RTI must be applied to them, too, because…
(1) Generally the Institute is managed by a Charity Trust registered with The Charity Commissioner.
(2) The Board of Trustees comprise of Trustees plus representatives from All India Council for Technical Education (AICTE), affiliating University, director of technical education, industrialists, academicians of the respective State etc.
(3) The institute is approved by AICTE, New Delhi.
(4) The institute is affiliated to a state university.
(5) The institute is recognized by the director of State Technical Education Board.
(6) The fees are governed by the Fee Regulatory Committee of the State government.
(7) The students are admitted through the Centralized Admission Committee of the State government.
(8) The land is generally acquired from the State government at a subsidized rate.
(9) The examinations are conducted by the affiliating university.
(10) The degree is awarded by the affiliating university.
(11) AICTE provides grants for modernization of laboratories under the National Facilities in Modernization and Removal of Obsolescence MODROB scheme.
(12) AICTE provides grants to establish and run various centers of excellence /activities.
(13) Accounts are audited by recognized chartered accountant and are submitted every year to the Charity Commissioner, the affiliating University, the AICTE, and the Director of State Technical Education Board.
(14) The institute is a member of various professional bodies like the Indian Society for Technical Education, the Computer Society of India, the Institution of Engineers etc., and also gets grants to organize seminars/workshops from them.
(15) Employees are members of Employees’ Provident Fund Organisation (EPFO) for provident fund.
(16) Employees/members are insured for gratuity with the Life Insurance Corporation (LIC) of India.
(17) Employees are generally made members of Group Savings Linked Insurance of the LIC of India.
(18) The government reimburses fees of the poor students and the girl students admitted under the Tuition Fee Waiver Scheme.
(19) Scheduled caste/scheduled tribe (SC/ST) students’ tuition fees and hostel fees are reimbursed by the State government through the institute.
(20) Employees are deputed for election duty during State assembly and Parliamentary elections.
(21) The transporter gets subsidy in RTO tax for transport facility provided to the students for buses/vehicles which are used exclusively for the government recognized educational institute.
(22) The institute gets various tax exemptions/discounts while purchasing equipment, hardware, software, books for library, subscriptions to magazines, e-libraries etc.
(23) The appointment of teaching staff is as per AICTE norms/state university norms, and interviews are conducted under the supervision of representatives appointed by the affiliating university, and also the appointed teaching employees have to be recognized by the University Committee.
(24) Employees are allotted examination duties as supervisors/observers/squad members and also have to assess the answer sheets compulsorily as allotted by the controller of examinations of the affiliating university.
(25) In fact, the term Self-Financed Institute (SFI) itself is a misnomer.
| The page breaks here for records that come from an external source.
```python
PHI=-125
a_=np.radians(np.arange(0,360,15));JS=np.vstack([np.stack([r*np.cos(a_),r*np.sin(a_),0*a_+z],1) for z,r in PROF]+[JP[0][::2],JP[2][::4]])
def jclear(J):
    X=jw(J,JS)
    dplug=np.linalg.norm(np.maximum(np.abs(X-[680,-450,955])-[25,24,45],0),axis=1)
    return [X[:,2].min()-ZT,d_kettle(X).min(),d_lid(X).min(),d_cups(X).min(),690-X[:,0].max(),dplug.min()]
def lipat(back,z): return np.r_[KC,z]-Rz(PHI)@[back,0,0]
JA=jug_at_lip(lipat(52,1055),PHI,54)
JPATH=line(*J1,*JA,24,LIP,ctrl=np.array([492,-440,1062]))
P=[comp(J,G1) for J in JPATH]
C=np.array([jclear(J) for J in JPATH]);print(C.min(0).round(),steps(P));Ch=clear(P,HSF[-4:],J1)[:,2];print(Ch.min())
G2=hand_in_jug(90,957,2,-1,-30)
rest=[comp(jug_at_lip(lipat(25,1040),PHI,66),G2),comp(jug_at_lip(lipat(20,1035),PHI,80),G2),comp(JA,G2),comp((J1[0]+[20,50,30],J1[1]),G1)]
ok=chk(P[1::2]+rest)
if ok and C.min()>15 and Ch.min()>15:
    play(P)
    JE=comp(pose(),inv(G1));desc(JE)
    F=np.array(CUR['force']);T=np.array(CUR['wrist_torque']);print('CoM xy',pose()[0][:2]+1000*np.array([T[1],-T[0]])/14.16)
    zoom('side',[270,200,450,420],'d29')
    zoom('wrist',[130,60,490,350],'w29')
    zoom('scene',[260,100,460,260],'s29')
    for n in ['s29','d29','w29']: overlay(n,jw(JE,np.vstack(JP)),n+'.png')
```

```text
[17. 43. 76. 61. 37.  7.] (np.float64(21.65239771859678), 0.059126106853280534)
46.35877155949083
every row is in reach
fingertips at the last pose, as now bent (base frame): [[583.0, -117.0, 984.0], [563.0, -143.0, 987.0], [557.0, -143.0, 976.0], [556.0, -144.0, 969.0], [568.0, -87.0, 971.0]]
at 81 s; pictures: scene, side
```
These are student-financed institutes, because all the recurring expenses, especially salary expenditures, are financed by students, and hence the Fee Regulatory Committee governs the fees as per the strength and quality of the teaching staff, infrastructure and other essential facilities.
Essentially, SFIs are fully governed and controlled by government Authorities like grant-in-aid institutes. Though they are not substantially financed by government, they are reasonably financed indirectly by the government. Also, they are established for the sole purpose of charity and get many financial and tax benefits from the government for charity.
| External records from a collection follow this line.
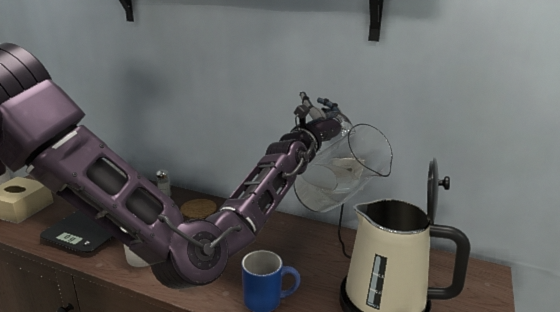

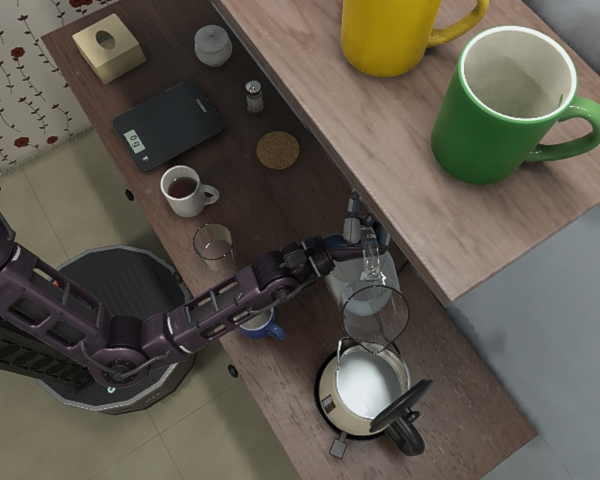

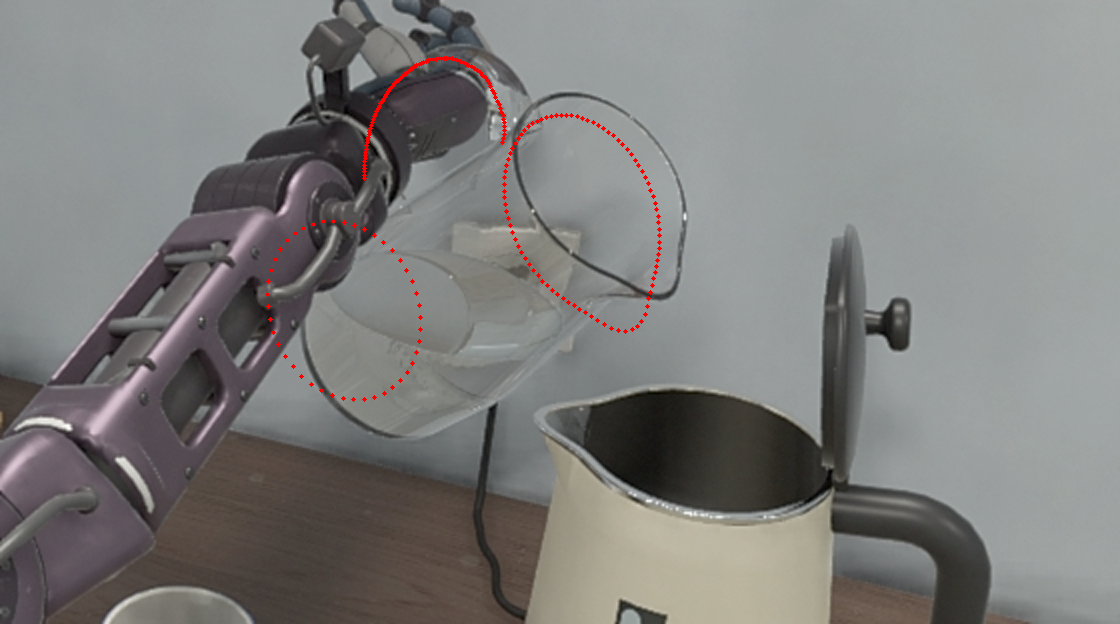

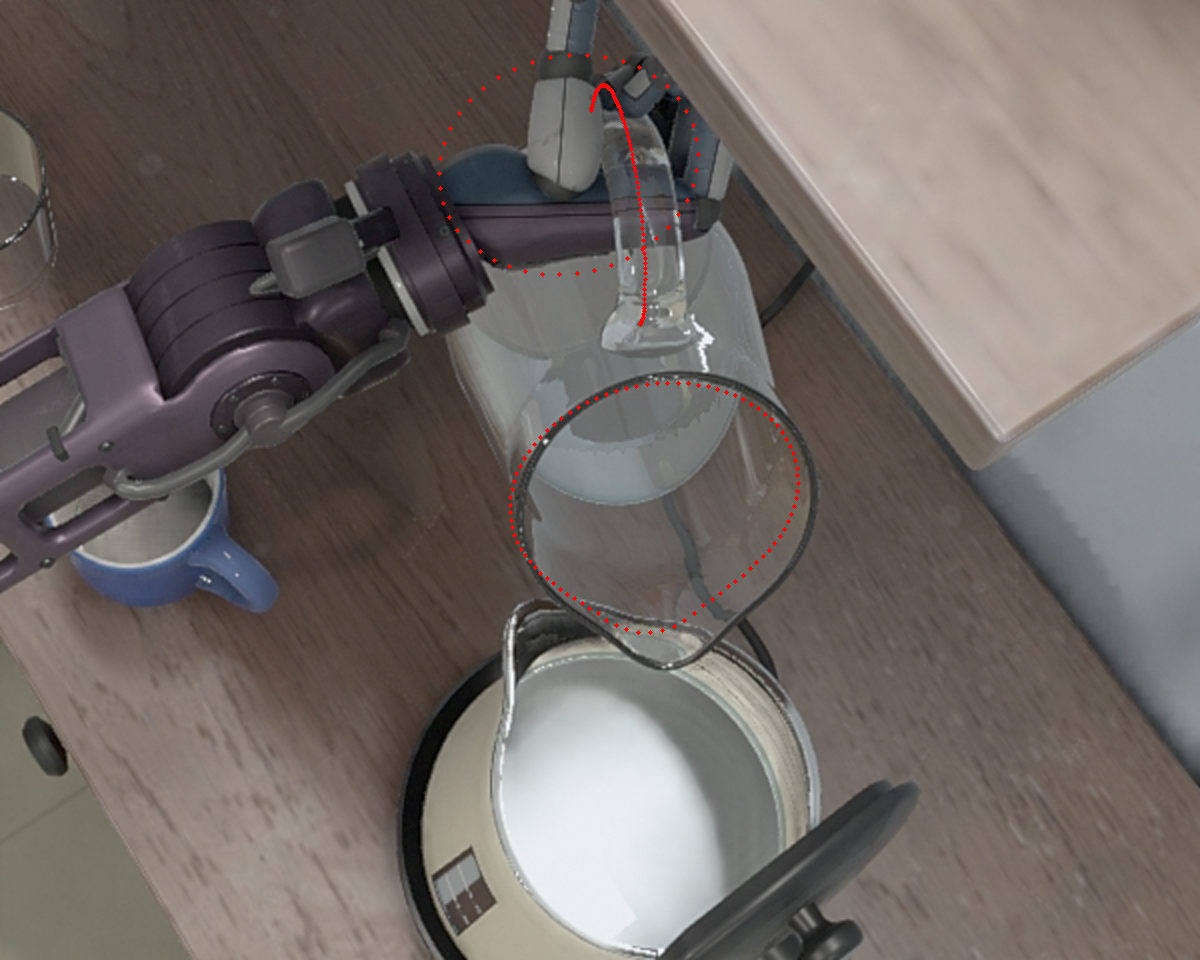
Though they are not substantially financed by the government, they are substantially financed by the public, i.e. parents of the students who pay huge amount of fees compared to government/grant-in-aid Institutes. Also they enjoy many tax benefits as well as get grants for many activities.
The Trustees are supposed to be the custodians of the fees collected from the students and not the owner of the crores of rupees collected from the students. Hence, public and government both being substantial stake holders, they should be termed as Students’ Financed Institutes and must be brought under the RTI Act.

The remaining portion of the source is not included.